‘Machine Learning: The High-Interest Credit Card of Technical Debt’ [PDF]
Oh god yes. This is absolutely spot on, as you would expect from a Google paper — at this stage they probably have accumulated more real-world ML-at-scale experience than anywhere else. ‘Machine learning offers a fantastically powerful toolkit for building complex systems quickly. This paper argues that it is dangerous to think of these quick wins as coming for free. Using the framework of technical debt, we note that it is remarkably easy to incur massive ongoing maintenance costs at the system level when applying machine learning. The goal of this paper is highlight several machine learning specific risk factors and design patterns to be avoided or refactored where possible. These include boundary erosion, entanglement, hidden feedback loops, undeclared consumers, data dependencies, changes in the external world, and a variety of system-level anti-patterns. [….] ‘In this paper, we focus on the system-level interaction between machine learning code and larger systems as an area where hidden technical debt may rapidly accumulate. At a system-level, a machine learning model may subtly erode abstraction boundaries. It may be tempting to re-use input signals in ways that create unintended tight coupling of otherwise disjoint systems.
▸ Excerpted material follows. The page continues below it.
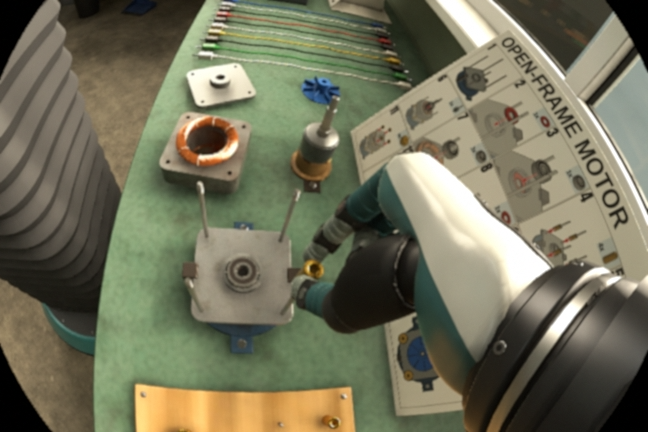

Machine learning packages may often be treated as black boxes, resulting in large masses of “glue code” or calibration layers that can lock in assumptions. Changes in the external world may make models or input signals change behavior in unintended ways, ratcheting up maintenance cost and the burden of any debt. Even monitoring that the system as a whole is operating as intended may be difficult without careful design. Indeed, a remarkable portion of real-world “machine learning” work is devoted to tackling issues of this form. Paying down technical debt may initially appear less glamorous than research results usually reported in academic ML conferences. But it is critical for long-term system health and enables algorithmic advances and other cutting-edge improvements.’
(tags: machine-learning ml systems ops tech-debt maintainance google papers hidden-costs development)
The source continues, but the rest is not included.